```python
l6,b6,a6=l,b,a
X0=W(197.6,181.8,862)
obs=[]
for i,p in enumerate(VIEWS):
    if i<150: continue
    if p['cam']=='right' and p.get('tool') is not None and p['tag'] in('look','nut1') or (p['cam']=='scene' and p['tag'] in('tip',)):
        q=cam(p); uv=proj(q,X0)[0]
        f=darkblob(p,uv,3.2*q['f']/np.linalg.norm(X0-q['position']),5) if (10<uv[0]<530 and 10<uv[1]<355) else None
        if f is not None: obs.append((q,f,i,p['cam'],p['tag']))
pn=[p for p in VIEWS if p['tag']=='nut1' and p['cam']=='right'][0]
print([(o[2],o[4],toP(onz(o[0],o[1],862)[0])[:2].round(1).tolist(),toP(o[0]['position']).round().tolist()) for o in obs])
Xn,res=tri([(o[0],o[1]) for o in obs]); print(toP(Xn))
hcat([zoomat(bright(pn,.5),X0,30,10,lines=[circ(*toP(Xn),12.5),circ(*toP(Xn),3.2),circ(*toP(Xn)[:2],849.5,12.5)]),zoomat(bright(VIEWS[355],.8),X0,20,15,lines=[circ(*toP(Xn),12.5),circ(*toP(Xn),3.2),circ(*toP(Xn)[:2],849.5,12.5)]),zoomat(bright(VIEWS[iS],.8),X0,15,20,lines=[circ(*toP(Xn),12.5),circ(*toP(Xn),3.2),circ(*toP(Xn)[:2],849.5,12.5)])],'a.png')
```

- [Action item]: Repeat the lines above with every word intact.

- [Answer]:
```python
l6,b6,a6=l,b,a
X0=W(197.6,181.8,862)
obs=[]
for i,p in enumerate(VIEWS):
    if i<150: continue
    if p['cam']=='right' and p.get('tool') is not None and p['tag'] in('look','nut1') or (p['cam']=='scene' and p['tag'] in('tip',)):
        q=cam(p); uv=proj(q,X0)[0]
        f=darkblob(p,uv,3.2*q['f']/np.linalg.norm(X0-q['position']),5) if (10<uv[0]<530 and 10<uv[1]<355) else None
        if f is not None: obs.append((q,f,i,p['cam'],p['tag']))
pn=[p for p in VIEWS if p['tag']=='nut1' and p['cam']=='right'][0]
print([(o[2],o[4],toP(onz(o[0],o[1],862)[0])[:2].round(1).tolist(),toP(o[0]['position']).round().tolist()) for o in obs])
Xn,res=tri([(o[0],o[1]) for o in obs]); print(toP(Xn))
hcat([zoomat(bright(pn,.5),X0,30,10,lines=[circ(*toP(Xn),12.5),circ(*toP(Xn),3.2),circ(*toP(Xn)[:2],849.5,12.5)]),zoomat(bright(VIEWS[355],.8),X0,20,15,lines=[circ(*toP(Xn),12.5),circ(*toP(Xn),3.2),circ(*toP(Xn)[:2],849.5,12.5)]),zoomat(bright(VIEWS[iS],.8),X0,15,20,lines=[circ(*toP(Xn),12.5),circ(*toP(Xn),3.2),circ(*toP(Xn)[:2],849.5,12.5)])],'a.png')
```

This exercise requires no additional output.